Apa? Disuruh milih set perhiasan sekalian? Aihh! Mau dong ….

Dengan bersemangat aku menyuruh si Mbak untuk menunjukkan kotak-kotak berisi set perhiasan terindah yang dimiliki butik perhiasan ini. Set gelang, kalung dan anting.

“Rul, yang mana dong?” Tanyaku kebingungan. Ruly mendekat lalu melihat tiga kotak berisi set perhiasan yang sudah kupilih.

“Bagus semua, kamu pilih saja,” katanya. Duh! Mana ya? Harganya jangan ditanya, ini hampir delapan puluh juta! Wow banget, kan?

Akhirnya aku memutuskan memilih perhiasan dengan nuansa kupu-kupu. Gelang emas polos berhiaskan sayap kupu-kupu berlian, kalung dengan kupu-kupu berlian juga serta sepasang anting mungil dengan sorot berlian. Huh! Sampai keringetan milihnya, berasa orang kaya.
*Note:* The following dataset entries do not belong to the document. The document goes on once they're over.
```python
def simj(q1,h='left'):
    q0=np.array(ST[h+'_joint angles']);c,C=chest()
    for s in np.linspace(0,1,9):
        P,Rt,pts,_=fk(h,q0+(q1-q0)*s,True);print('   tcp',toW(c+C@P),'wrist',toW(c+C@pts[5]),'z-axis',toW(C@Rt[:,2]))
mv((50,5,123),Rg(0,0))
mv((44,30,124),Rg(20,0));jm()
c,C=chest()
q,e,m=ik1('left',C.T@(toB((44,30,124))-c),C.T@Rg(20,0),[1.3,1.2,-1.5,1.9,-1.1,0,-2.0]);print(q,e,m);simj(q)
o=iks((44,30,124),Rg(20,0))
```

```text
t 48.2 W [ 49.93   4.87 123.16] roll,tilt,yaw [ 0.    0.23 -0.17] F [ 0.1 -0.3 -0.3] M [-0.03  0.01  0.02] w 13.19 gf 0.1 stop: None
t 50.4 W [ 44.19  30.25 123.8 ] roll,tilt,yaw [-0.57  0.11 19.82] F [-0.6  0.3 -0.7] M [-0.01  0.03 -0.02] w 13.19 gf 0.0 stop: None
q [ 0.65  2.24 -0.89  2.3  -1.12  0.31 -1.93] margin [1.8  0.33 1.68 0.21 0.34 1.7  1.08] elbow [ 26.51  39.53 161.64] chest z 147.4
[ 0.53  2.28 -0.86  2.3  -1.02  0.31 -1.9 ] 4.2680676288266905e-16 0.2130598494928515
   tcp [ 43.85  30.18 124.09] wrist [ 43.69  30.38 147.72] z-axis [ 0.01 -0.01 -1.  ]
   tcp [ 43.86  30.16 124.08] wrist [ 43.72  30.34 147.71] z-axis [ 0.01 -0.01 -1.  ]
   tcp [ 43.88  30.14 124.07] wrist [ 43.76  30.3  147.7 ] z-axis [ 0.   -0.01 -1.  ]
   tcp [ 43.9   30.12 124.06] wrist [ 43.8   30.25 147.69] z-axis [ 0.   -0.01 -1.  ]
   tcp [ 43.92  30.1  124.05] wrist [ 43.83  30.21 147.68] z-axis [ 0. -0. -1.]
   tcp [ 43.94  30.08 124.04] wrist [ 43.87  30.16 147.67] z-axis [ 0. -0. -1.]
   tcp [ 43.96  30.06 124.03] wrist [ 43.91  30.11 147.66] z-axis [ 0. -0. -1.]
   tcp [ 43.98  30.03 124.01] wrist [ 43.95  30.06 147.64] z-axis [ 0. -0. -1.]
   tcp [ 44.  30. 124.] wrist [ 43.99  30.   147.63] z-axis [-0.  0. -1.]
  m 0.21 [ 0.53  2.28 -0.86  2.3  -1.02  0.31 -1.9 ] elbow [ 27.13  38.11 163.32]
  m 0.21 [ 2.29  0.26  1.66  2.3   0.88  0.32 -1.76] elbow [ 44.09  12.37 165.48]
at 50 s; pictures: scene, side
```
“Makan siang di mana, Ma?” Tanya Ruly saat sudah di mobil. Matahari tepat di atas kepala, sudah siang rupanya.

“Antar mama ke kantor papa aja, mau makan bareng papa aja,” sahut mama sembari mengenakan kacamata hitamnya. Cantik, nggak bisa dibandingkan dengan mama.

“Ciee, mama … mau berduaan hihi,” godaku dengan tawa. Mama menyambut dengan senyum manis. Ruly menoleh saja. Pacarku itu juga sudah mengenakan kacamata hitam. Jadi tambah ganteng ….

Tante Rosita turun di depan pintu masuk kantor suaminya. Aku dan Ruly tidak mampir.

“Mau ke mana kita?” Ruly menoleh padaku.

“Makan di warung Bu Sri, yuk?” Ajakku. Warung Bu Sri ini sangat terkenal di kotaku. Warung dengan masakan khas Jawa yang sangat ramai pengunjung. Biarpun namanya warung tapi, jangan salah, ini warung kelas atas bukan ecek-ecek yang bikin keringetan.

Pikiranku masih tertuju pada perhiasan emas berlian yang dibeli tante Rosita tadi. Semuanya adalah mahar untukku. Seratus juta lebih, fantastis!! Aku hanya bisa menelan ludah, merasa sangat dihargai. Ini baru perhiasan, belum lain-lainnya. Tadi tante Rosita berpesan untuk seserahan aku disuruh belanja dan milih sendiri yang aku suka bersama Ruly.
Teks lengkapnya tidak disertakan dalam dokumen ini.